Thomas Bach: "Der Einfluss von Prognosen auf die Rechtsprechung des BVerfG" - Inaugural-Dissertation zur Erlangung der Würde eines Doctor juris utriusque der Hohen Juristischen Fakultät der Bayerischen Julius-Maximilians-Universität zu Würzburg
The foundation stone of a great international career as an official.

Then the little book that had interested me for a long time finally lay in front of me. Lime green cover. 211 pages. Signature Di 1983 A 8224. Nobody had asked for it for thirty years. The booklet seemed virgin, untouched. Neither side of this “Inaugural dissertation to obtain the dignity of Doctor juris utriusque of the High Law Faculty of the Bavarian Julius Maximilians University of Würzburg” was broken. The author: Thomas Bach, born on December 29, 1953 in Würzburg “as the son of the businessman Andreas Bach and his wife Maria”.

It is a very dry piece of work that Bach dedicated to his “dear wife” Claudia and submitted to Professor Georg Brunner. Oral exam on July 7, 1983. Doctorate on July 22, 1983, seven years after his Olympic victory with the German foil fencers in Montreal. Title of his doctoral thesis: “The Influence of Forecasts on the Jurisprudence of the Federal Constitutional Court”.

But Bach actually dealt with politics.

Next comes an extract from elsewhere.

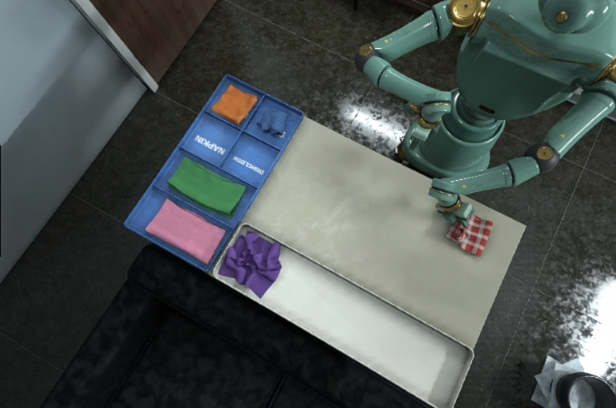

In this dissertation, patterns and storylines shimmer through that have shaped Bach’s sport-political work ever since. For 38 years, whether as DOSB president, politician (he was involved in the Liberal party FDP for several years and is still a member), business lobbyist (for corporations such as AdidasHolzmannSiemens or MAN Ferrostaal) or as the highest Olympic dignitary on the planet.

“The doctoral thesis was about the interfaces between law and politics,“ Bach told me in Buenos Aires in 2013, shortly before he reached his goal and became President of the International Olympic Committee (IOC).

“It was about the mutual creative leeway. That interested me.”